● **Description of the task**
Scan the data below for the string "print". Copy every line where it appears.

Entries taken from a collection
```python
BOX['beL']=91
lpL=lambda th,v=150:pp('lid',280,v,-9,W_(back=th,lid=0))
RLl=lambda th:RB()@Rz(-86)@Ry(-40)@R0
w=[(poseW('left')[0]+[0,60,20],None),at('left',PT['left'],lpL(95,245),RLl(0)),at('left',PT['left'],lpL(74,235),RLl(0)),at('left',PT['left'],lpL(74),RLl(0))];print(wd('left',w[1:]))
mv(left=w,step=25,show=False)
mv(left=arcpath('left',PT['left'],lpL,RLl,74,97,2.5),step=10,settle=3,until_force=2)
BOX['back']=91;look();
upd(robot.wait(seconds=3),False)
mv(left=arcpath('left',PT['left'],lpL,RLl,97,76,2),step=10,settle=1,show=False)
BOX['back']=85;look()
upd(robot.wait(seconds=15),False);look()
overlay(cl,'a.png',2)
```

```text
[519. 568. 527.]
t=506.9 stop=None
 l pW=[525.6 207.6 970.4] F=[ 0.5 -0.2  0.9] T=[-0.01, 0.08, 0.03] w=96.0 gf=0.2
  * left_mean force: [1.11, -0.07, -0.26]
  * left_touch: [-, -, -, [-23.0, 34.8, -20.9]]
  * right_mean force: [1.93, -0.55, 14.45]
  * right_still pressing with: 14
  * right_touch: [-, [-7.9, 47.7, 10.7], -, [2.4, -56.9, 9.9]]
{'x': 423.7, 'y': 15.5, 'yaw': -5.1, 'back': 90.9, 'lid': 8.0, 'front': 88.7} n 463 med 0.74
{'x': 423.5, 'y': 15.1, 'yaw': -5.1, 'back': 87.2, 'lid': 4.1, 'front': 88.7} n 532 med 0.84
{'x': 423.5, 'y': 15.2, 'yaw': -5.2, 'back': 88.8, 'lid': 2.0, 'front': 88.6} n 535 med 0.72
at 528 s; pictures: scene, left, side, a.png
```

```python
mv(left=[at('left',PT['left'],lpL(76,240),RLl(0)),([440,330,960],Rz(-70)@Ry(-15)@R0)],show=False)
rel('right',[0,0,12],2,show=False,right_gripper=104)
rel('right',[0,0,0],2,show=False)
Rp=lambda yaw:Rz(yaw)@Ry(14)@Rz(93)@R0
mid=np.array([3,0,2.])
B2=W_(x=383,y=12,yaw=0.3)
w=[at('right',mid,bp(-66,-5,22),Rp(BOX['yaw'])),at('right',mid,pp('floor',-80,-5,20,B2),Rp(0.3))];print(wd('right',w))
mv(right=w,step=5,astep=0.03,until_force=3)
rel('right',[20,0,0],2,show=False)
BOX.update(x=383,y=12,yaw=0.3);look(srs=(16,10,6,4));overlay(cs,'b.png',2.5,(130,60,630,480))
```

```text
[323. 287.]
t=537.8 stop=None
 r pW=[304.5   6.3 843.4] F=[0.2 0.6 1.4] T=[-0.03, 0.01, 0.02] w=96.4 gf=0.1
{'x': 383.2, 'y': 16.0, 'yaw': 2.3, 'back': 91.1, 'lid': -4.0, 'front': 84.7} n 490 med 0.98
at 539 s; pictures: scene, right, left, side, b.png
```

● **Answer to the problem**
w=[(poseW('left')[0]+[0,60,20],None),at('left',PT['left'],lpL(95,245),RLl(0)),at('left',PT['left'],lpL(74,235),RLl(0)),at('left',PT['left'],lpL(74),RLl(0))];print(wd('left',w[1:]))
w=[at('right',mid,bp(-66,-5,22),Rp(BOX['yaw'])),at('right',mid,pp('floor',-80,-5,20,B2),Rp(0.3))];print(wd('right',w))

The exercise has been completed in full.